Com vínculo forte à abordagem etnográfica residem as chamadas metodologias participativas, que já se mostram ousadas e alternativas por incluir ao seu nome a ideia de participação. Assumirei aqui o termo

metodologias participativas, como a categoria “guarda-chuva” para envolver a gama de definições que têm sido utilizadas e, que algumas delas, serão aqui apresentadas. Não é uma tentativa de inserção de uma nova terminologia, mesmo porque ela já existe, mas uma opção por um termo mais abrangente para os propósitos deste trabalho.

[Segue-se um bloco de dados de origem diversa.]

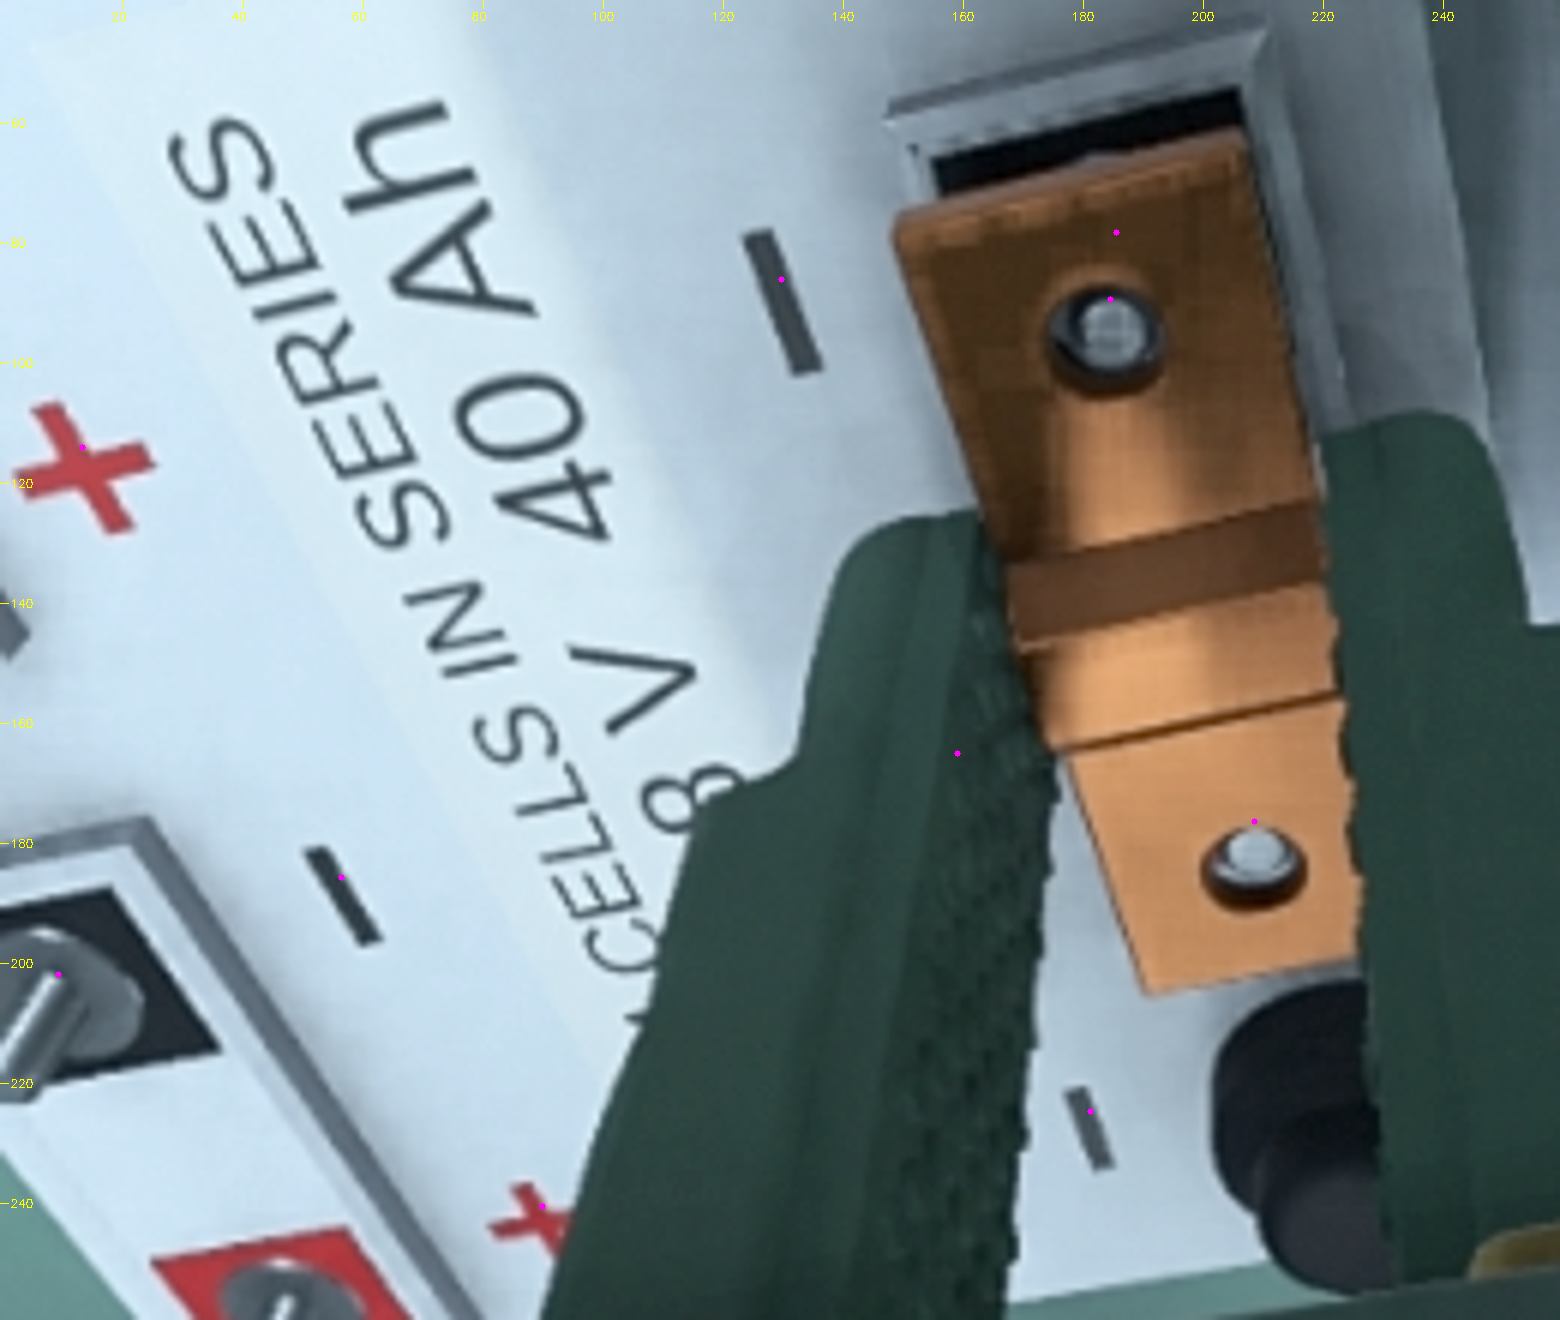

Portanto, seria importante ressaltar que não existe uma unanimidade no debate sobre as chamadas metodologias participativas. Muitas diferem em sua concepção ética, epistemológica e política (BARBIER, 2002; BRANDÃO, 1999; GADGIL et al., 2000; MORIN, 2004; SILVA, 1991; THIOLLENT, 1999; 2002). Importante ainda distinguir entre metodologia e técnica (BUNCE et al., 2000; MORIN, 2004; SEIXAS, 2005; THIOLLENT, 2002).

Para Thiollent, pela pesquisa-ação, um dos enfoques participativos (2002: 19), (...) é possível pesquisar dinamicamente os problemas, decisões, ações, negociações, conflitos e tomadas de consciência que ocorrem entre os agentes durante o processo de transformação da situação (THIOLLENT, 2002, p. 19). Além de incorporarem um conjunto de abordagens e técnicas alternativas, também descrevem diferentes níveis de envolvimento local e controle sobre o processo de pesquisa (MCALLISTER; VERNOOY, 1999).

A proposta das abordagens participativas reside em transitar … da padronização centralizada à diversidade local, de um projeto pronto [blueprint] a um processo de aprendizagem. Conectado a isso, as mudanças iniciam no modo de aprendizagem. O caminho aqui é distanciar-se dos questionários extrativos e seguir em direção em novas abordagens e métodos para a avaliação participativa em que mais das atividades previamente apropriadas pelos agentes externos passam a ser realizadas pelos próprios sujeitos locais rurais ou urbanos. (CHAMBERS, 1994, p. 953, tradução nossa).

De maneira geral, as metodologias convencionais divergem das metodologias participativas (BERKES et al, 2001; CHAMBERS, 1994; SILVA, 1991; THIOLLENT, 2002; VIEIRA; BERKES; SEIXAS, 2005) nos seguintes aspectos:

Não há participação dos pesquisadores com os usuários na situação observada;

Sempre há distância entre os resultados das pesquisas e possíveis decisões e/ou ações decorrentes;

Os usuários não são atores, apenas informantes em nível de pesquisa, e executores no nível da ação;

O enfoque positivista descarta qualquer possibilidade de incorporação de outras formas de conhecimento, nos rumos das investigações propostas;

Muitas vezes atua de maneira elitista, preferindo os ricos aos pobres, evitando as condições climáticas mais hostis, descartando as condições mais precárias, para evitar envolvimentos e “desconfortos”.